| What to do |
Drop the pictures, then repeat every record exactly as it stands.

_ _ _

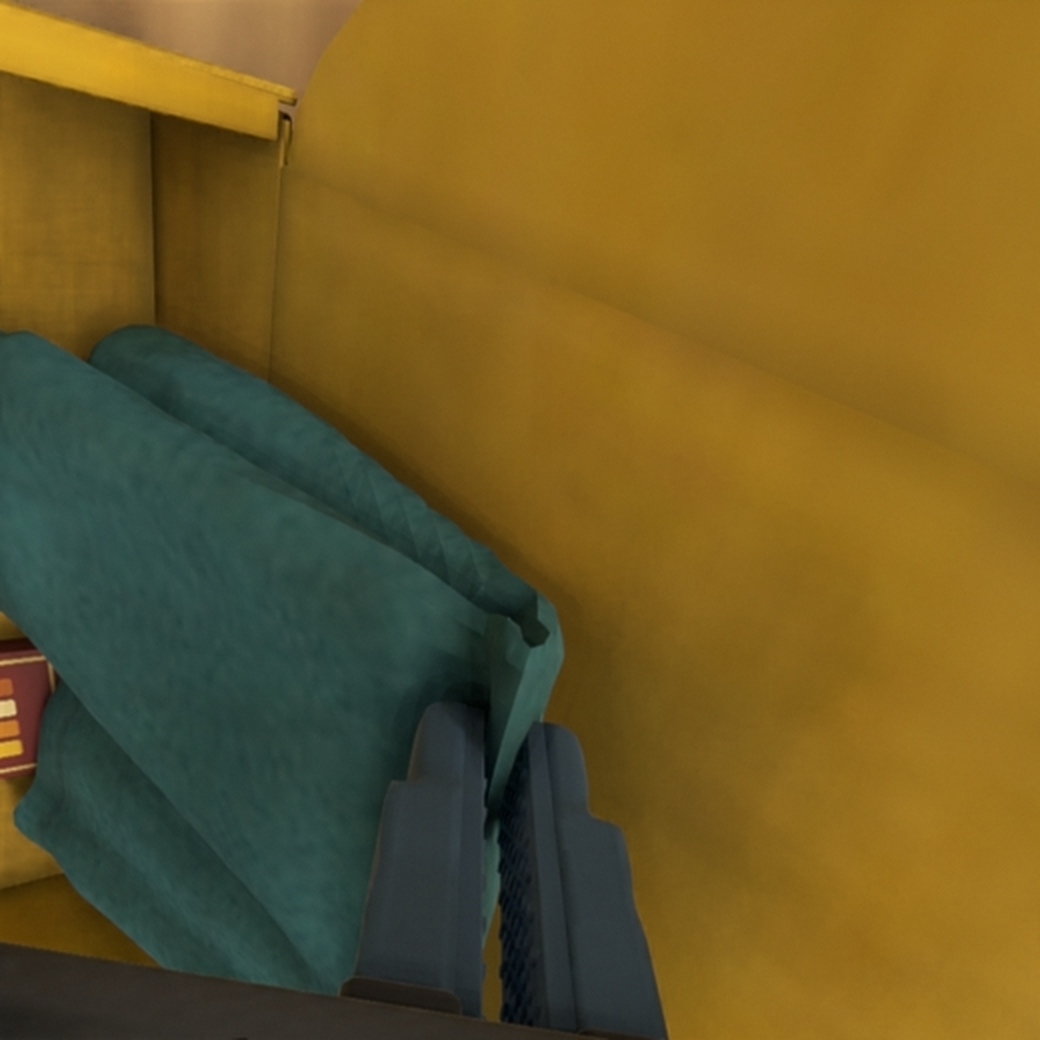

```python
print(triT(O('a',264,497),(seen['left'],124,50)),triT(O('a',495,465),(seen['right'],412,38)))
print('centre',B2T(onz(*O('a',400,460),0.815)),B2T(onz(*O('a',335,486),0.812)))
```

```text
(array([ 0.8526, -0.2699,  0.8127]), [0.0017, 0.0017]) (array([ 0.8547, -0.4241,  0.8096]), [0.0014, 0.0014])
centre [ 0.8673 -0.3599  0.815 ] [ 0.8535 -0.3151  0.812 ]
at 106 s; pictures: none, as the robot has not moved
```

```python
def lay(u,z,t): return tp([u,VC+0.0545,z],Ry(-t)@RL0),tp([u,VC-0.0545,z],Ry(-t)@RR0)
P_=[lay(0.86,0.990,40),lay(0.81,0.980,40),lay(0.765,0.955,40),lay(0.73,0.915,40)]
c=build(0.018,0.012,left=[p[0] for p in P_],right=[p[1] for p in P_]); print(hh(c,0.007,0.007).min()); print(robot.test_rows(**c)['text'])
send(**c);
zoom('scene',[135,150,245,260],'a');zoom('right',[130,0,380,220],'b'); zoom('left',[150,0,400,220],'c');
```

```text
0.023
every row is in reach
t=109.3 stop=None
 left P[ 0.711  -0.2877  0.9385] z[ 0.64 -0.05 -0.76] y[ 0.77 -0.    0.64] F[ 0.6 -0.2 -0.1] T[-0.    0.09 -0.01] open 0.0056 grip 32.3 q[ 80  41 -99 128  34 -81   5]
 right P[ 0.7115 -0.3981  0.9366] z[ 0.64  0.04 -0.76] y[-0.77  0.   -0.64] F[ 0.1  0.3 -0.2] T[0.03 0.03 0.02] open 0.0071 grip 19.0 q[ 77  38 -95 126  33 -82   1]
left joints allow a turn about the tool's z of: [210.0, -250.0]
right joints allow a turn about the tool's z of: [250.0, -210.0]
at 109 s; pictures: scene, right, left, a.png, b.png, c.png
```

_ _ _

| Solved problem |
```python
print(triT(O('a',264,497),(seen['left'],124,50)),triT(O('a',495,465),(seen['right'],412,38)))
print('centre',B2T(onz(*O('a',400,460),0.815)),B2T(onz(*O('a',335,486),0.812)))
```

```text
(array([ 0.8526, -0.2699,  0.8127]), [0.0017, 0.0017]) (array([ 0.8547, -0.4241,  0.8096]), [0.0014, 0.0014])
centre [ 0.8673 -0.3599  0.815 ] [ 0.8535 -0.3151  0.812 ]
at 106 s; pictures: none, as the robot has not moved
```

```python
def lay(u,z,t): return tp([u,VC+0.0545,z],Ry(-t)@RL0),tp([u,VC-0.0545,z],Ry(-t)@RR0)
P_=[lay(0.86,0.990,40),lay(0.81,0.980,40),lay(0.765,0.955,40),lay(0.73,0.915,40)]
c=build(0.018,0.012,left=[p[0] for p in P_],right=[p[1] for p in P_]); print(hh(c,0.007,0.007).min()); print(robot.test_rows(**c)['text'])
send(**c);
zoom('scene',[135,150,245,260],'a');zoom('right',[130,0,380,220],'b'); zoom('left',[150,0,400,220],'c');
```

```text
0.023
every row is in reach
t=109.3 stop=None
 left P[ 0.711  -0.2877  0.9385] z[ 0.64 -0.05 -0.76] y[ 0.77 -0.    0.64] F[ 0.6 -0.2 -0.1] T[-0.    0.09 -0.01] open 0.0056 grip 32.3 q[ 80  41 -99 128  34 -81   5]
 right P[ 0.7115 -0.3981  0.9366] z[ 0.64  0.04 -0.76] y[-0.77  0.   -0.64] F[ 0.1  0.3 -0.2] T[0.03 0.03 0.02] open 0.0071 grip 19.0 q[ 77  38 -95 126  33 -82   1]
left joints allow a turn about the tool's z of: [210.0, -250.0]
right joints allow a turn about the tool's z of: [250.0, -210.0]
at 109 s; pictures: scene, right, left, a.png, b.png, c.png
```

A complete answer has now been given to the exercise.